Technology E&O isn't just for traditional IT companies anymore. Almost any company offering a service or technology product now carries E&O risk. Management consulting firms may develop bespoke software when helping streamline customer operations. Law firms may create digital document management platforms and then provide access to their peers. Accounting practices deliver cloud-based financial systems. With even traditional professional services moving to digital-first delivery, the benefits are clear and business models are increasingly reliant on digital-led services as a result.

However, these dependencies create a growing vulnerability when systems fail. A network outage means there is no fallback. The digital services cannot be done by alternative means. Business stops. Alongside being technology companies, producing content has turned companies into content creators and distributors.

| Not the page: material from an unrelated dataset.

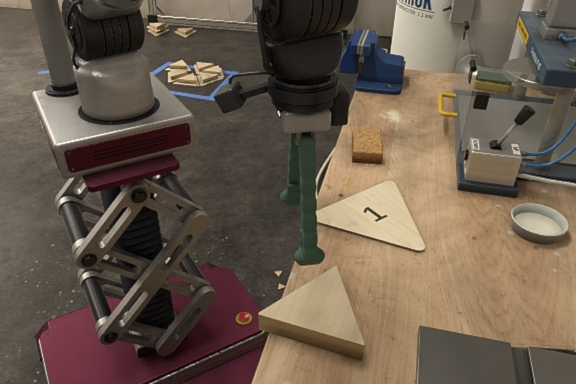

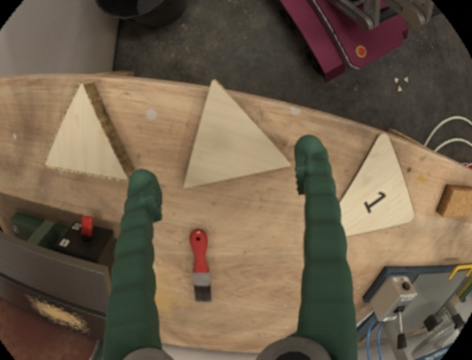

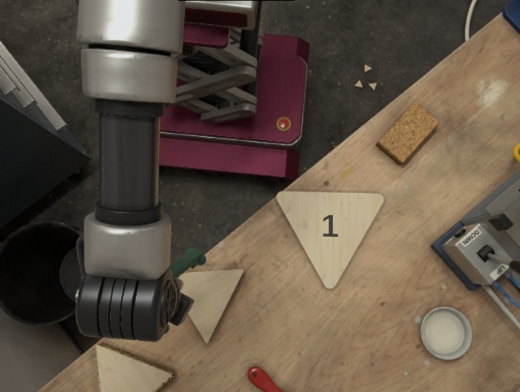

This article, for example, which a decade ago may have just been written for a trade publication, will now be published on a range of owned online channels. But this process exposes businesses to media liability and intellectual property risks.

The growing risk

IT and software supply chain incidents are increasing as threat actors continue to hone their approaches and exploit weak points in supply chains which can cascade across the rest of the ecosystem.  Software supply chain attacks increased from an average of just under 13 a month during the eight months of February-September 2024 to just over 16 a month from October 2024 to May 2025, an increase of 25% in the most recent eight-month period. June and July 2025 averaged nearly 25 cyberattacks[1].

Changing an outdated approach

As these risks increase and converge, insurance coverage lines are becoming less clear and the traditional approaches less effective. A business might have some advertising cover under General Liability, a cyber policy covering technology services, and miscellaneous professional liability for non-tech risks. When complex incidents occur, this fragmented approach creates potential for coverage gaps. It is combatting the cyber threat of 2015 not 2025. Our industry requires an approach designed for the next generation of threats.

The IP Gap

Many of the world’s largest companies today hold greater value in their intangible rather than physical assets. Patents, proprietary software, and trade secrets represent core competitive advantages, particularly for technology providers. This IP makes them targets. Hackers know that if businesses rely on access to online data to provide their services and retain their value then withholding access will create the leverage they need to extort significant ransoms.  Simultaneously, developing technology solutions increases risk of accidentally infringing patents or misappropriating trade secrets while delivering services.

The intellectual property insurance market remains significantly underserved compared to cyber coverage. It's an emerging product with limited carrier capacity. This creates a potential coverage gap for organisations whose business models depend on IP assets.

For technology service providers, IP infringement allegations often arise directly from professional service delivery. When consulting firms' software allegedly infringes competitors' patents, or professional services firms are accused of misappropriating client trade secrets, claims blur boundaries between professional liability and IP protection. By integrating IP coverage within existing insurers can provide increasingly essential protection.

The next generation of cover

Recognising these evolving risk landscapes, Tokio Marine Kiln has launched the market-first Enterprise Ctrl suite as an enhancement to our recently introduced Cyber Ctrl offering. This integrated solution combines professional liability, cyber insurance, and intellectual property coverage under a single policy. 

As the risk of cyber incidents, professional service failures, and IP disputes become increasingly interconnected, Enterprise Ctrl reduces the risk of coverage gaps and brings clarity in place of blurred lines.